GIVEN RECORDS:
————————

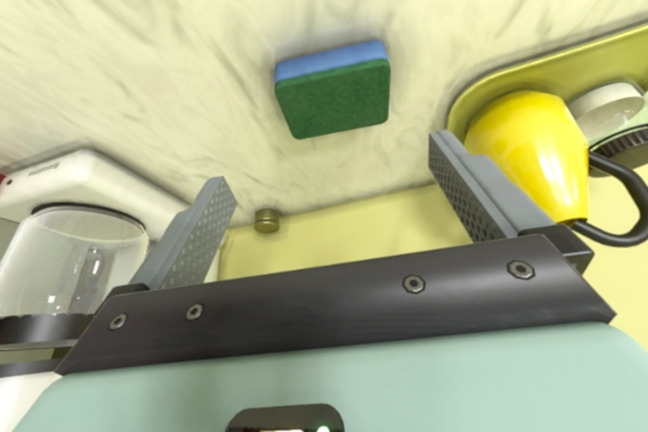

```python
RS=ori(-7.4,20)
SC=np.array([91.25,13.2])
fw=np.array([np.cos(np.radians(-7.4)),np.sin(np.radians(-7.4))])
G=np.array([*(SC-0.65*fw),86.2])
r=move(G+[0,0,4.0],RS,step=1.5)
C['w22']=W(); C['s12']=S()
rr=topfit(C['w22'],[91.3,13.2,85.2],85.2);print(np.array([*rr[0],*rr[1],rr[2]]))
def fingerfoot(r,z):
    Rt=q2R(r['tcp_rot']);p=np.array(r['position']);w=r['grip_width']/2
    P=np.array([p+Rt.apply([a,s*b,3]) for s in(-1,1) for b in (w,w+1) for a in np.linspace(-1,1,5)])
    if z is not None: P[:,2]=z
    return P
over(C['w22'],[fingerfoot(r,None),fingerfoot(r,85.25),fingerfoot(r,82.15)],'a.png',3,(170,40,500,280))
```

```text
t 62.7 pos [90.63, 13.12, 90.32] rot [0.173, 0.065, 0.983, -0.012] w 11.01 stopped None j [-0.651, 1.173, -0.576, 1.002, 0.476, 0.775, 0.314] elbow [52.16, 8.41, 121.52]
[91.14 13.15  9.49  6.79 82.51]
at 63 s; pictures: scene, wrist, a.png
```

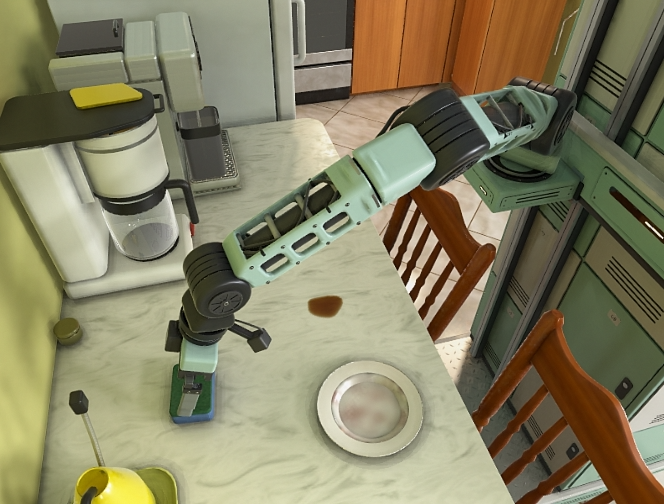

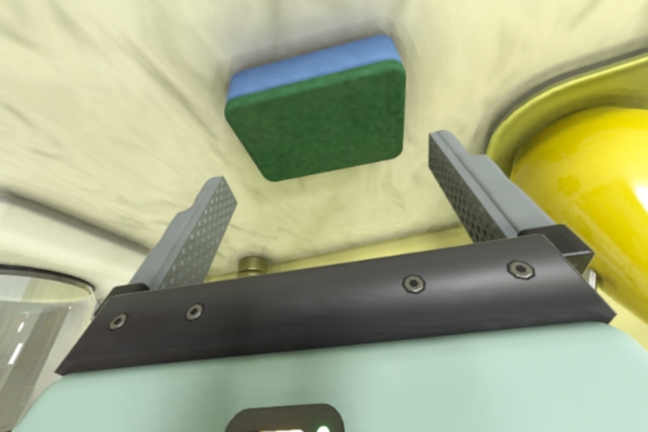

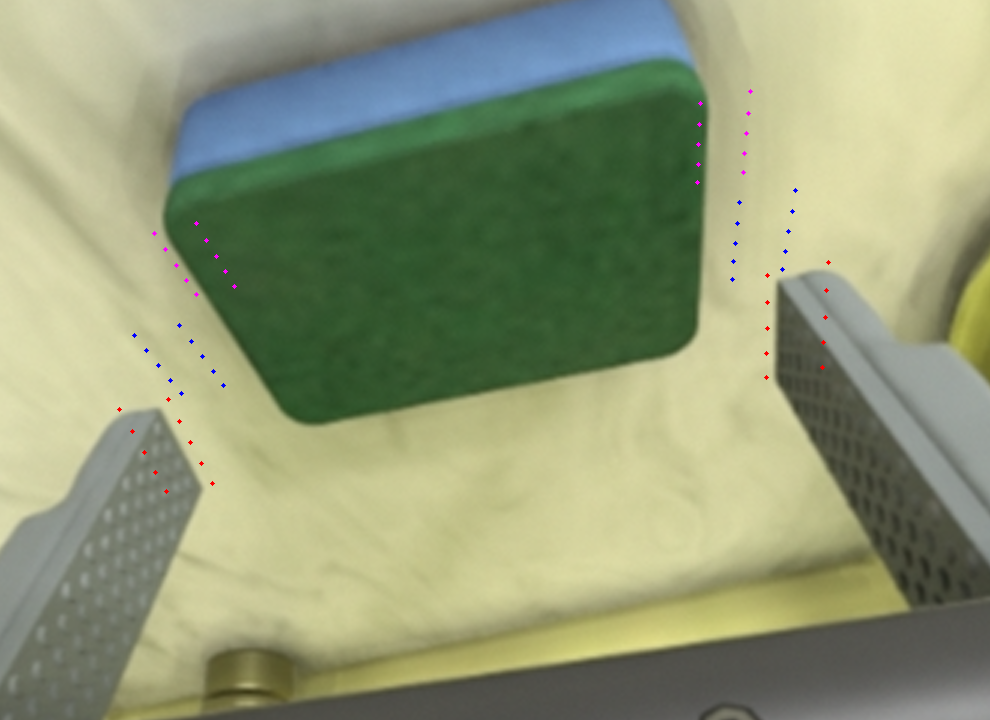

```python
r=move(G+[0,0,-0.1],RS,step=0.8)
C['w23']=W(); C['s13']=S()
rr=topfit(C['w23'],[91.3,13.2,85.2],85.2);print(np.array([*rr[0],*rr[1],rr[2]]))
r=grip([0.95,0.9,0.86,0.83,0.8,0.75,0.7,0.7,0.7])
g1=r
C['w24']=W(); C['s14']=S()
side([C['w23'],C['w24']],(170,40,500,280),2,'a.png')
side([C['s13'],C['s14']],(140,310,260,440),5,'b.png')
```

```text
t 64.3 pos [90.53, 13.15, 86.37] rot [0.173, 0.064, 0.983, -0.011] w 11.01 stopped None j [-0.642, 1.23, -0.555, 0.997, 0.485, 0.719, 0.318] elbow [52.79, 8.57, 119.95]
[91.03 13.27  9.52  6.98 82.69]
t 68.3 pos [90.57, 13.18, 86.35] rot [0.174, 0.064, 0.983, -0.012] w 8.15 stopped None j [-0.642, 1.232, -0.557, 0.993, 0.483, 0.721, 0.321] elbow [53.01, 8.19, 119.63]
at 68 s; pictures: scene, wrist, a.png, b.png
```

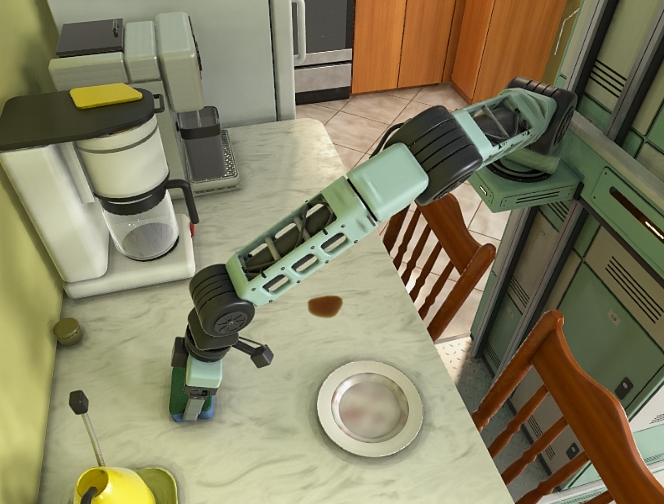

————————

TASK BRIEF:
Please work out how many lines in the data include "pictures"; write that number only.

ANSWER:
2